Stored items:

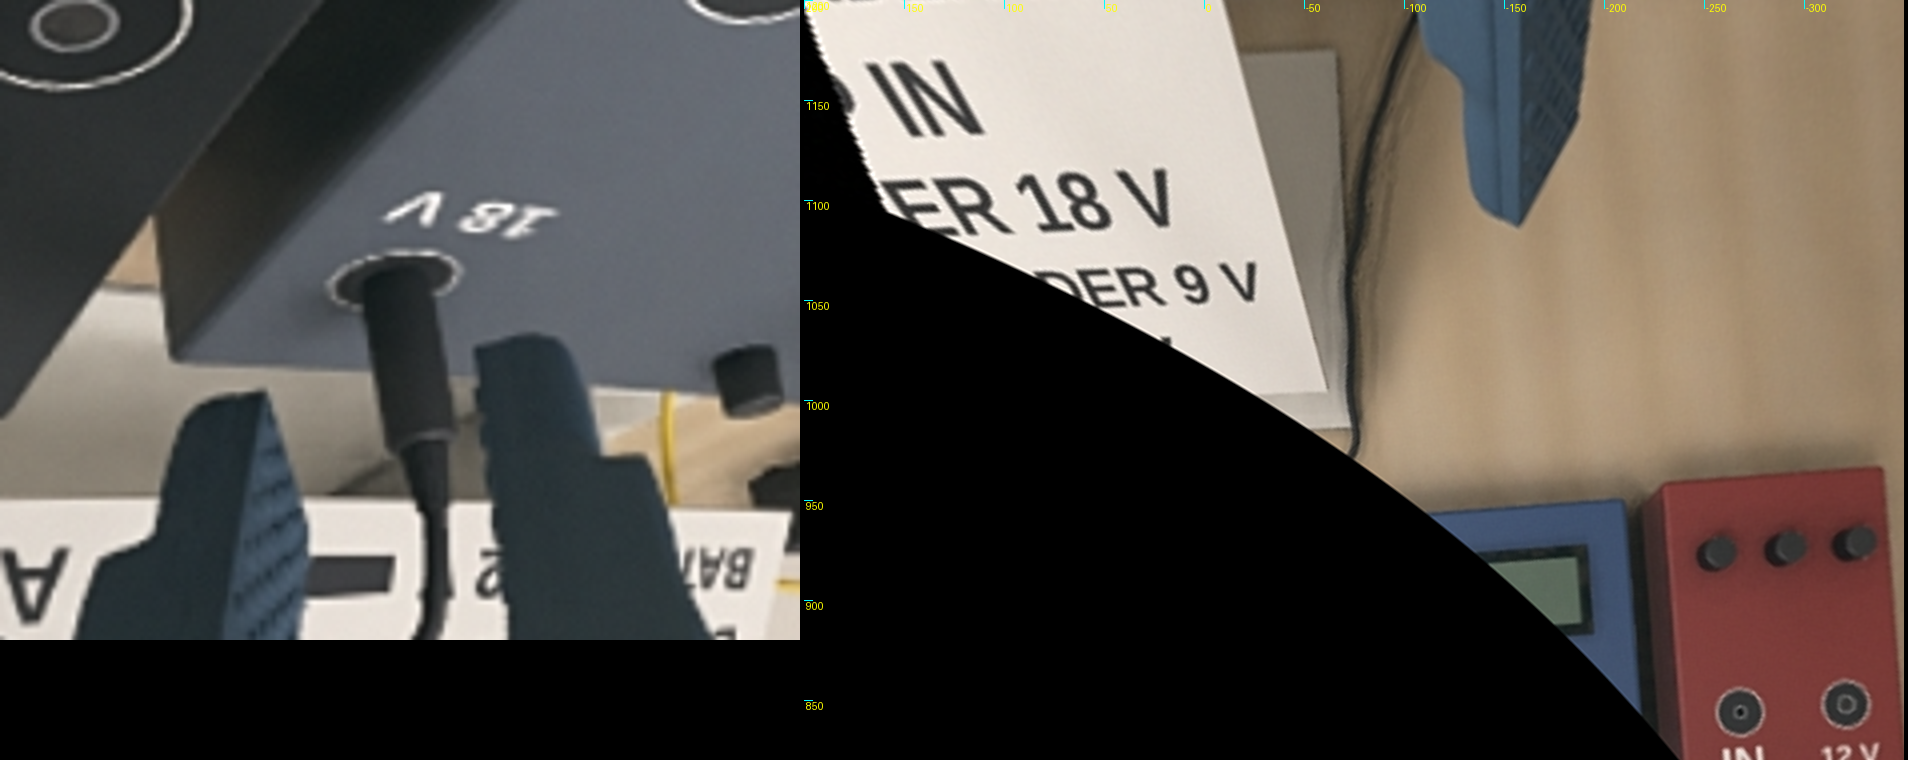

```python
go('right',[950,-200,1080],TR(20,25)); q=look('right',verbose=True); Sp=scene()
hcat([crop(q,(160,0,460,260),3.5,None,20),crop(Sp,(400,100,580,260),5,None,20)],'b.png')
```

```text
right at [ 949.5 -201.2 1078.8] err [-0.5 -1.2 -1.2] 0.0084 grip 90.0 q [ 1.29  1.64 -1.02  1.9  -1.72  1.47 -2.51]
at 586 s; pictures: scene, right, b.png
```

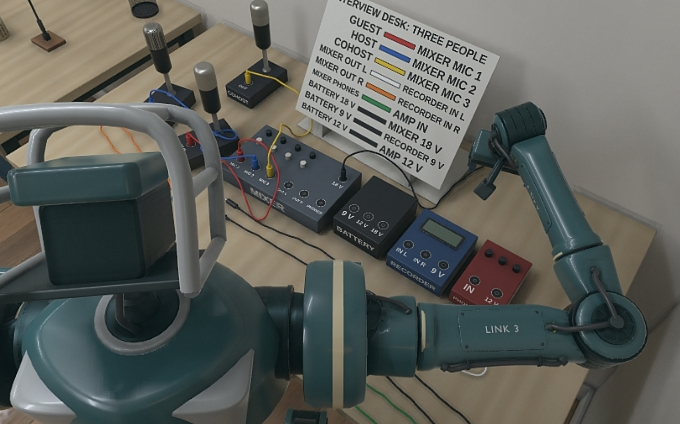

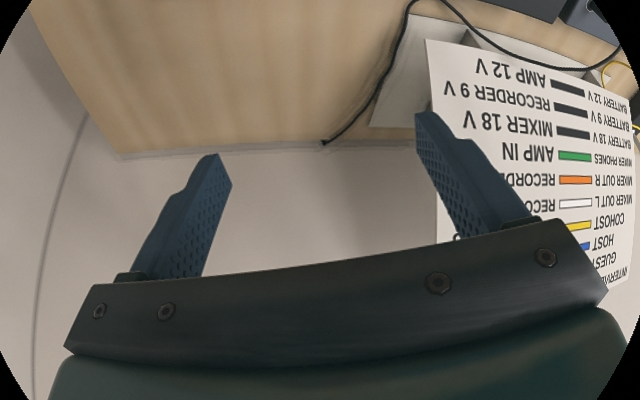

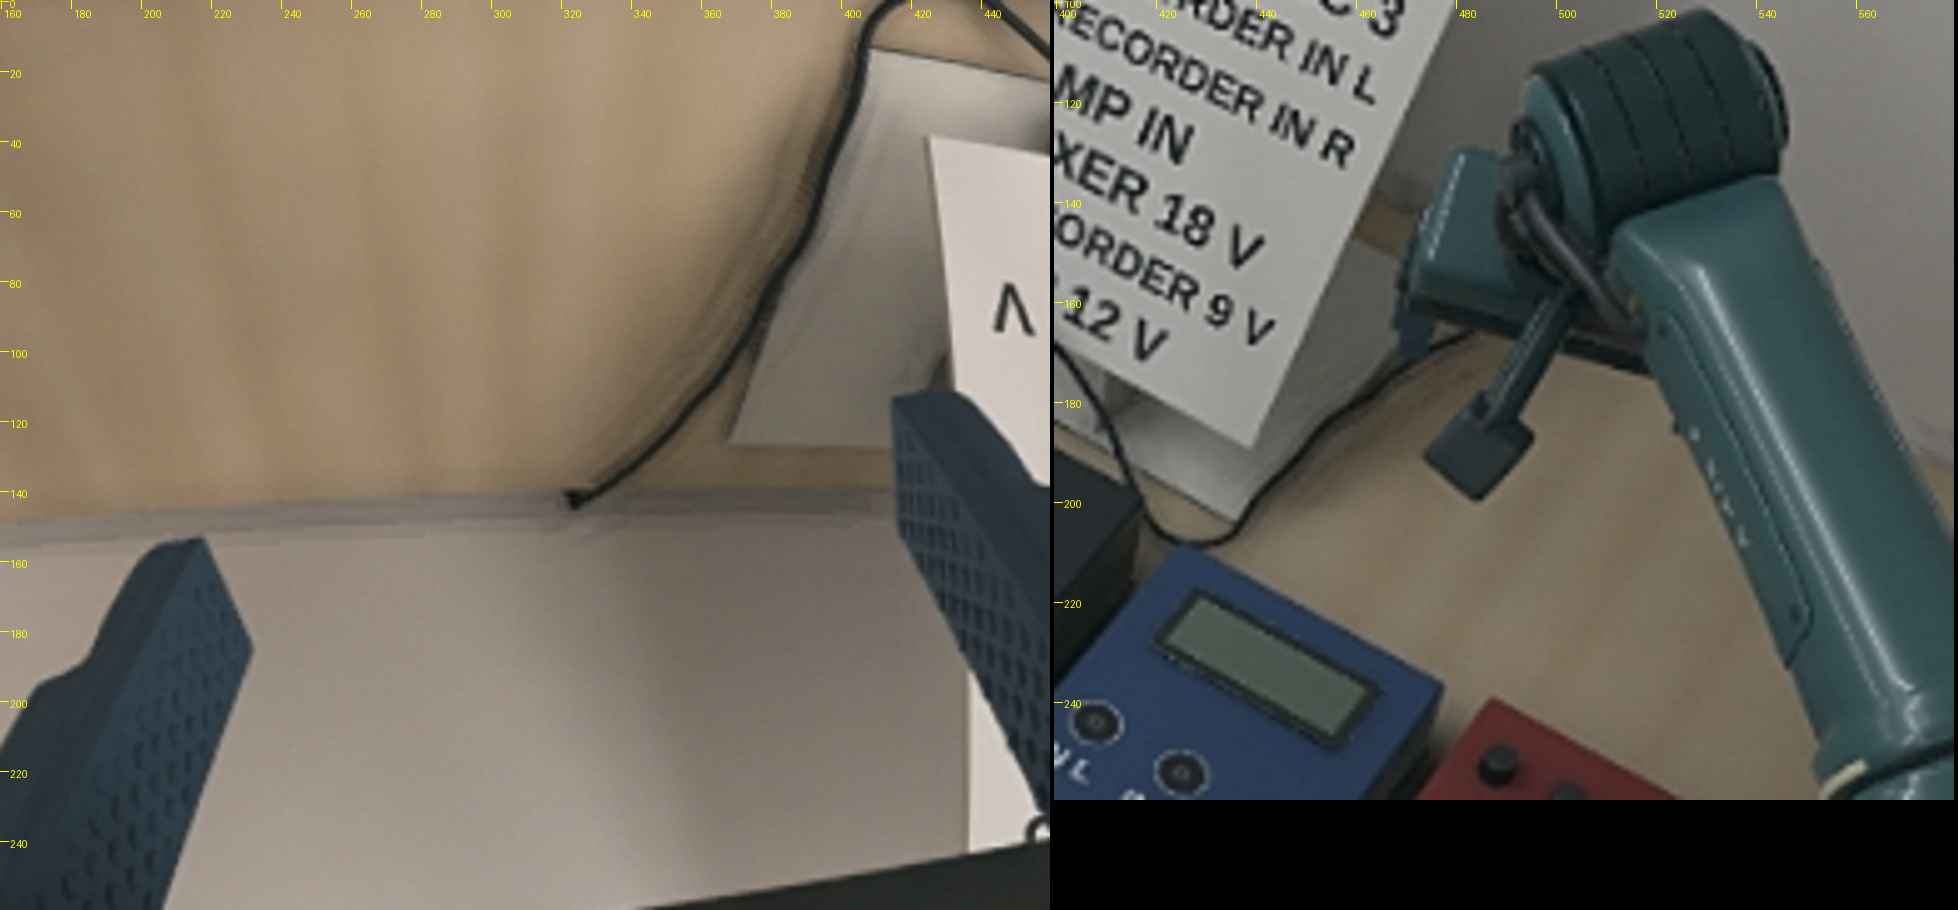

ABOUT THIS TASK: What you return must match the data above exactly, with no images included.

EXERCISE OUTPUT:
```python
go('right',[950,-200,1080],TR(20,25)); q=look('right',verbose=True); Sp=scene()
hcat([crop(q,(160,0,460,260),3.5,None,20),crop(Sp,(400,100,580,260),5,None,20)],'b.png')
```

```text
right at [ 949.5 -201.2 1078.8] err [-0.5 -1.2 -1.2] 0.0084 grip 90.0 q [ 1.29  1.64 -1.02  1.9  -1.72  1.47 -2.51]
at 586 s; pictures: scene, right, b.png
```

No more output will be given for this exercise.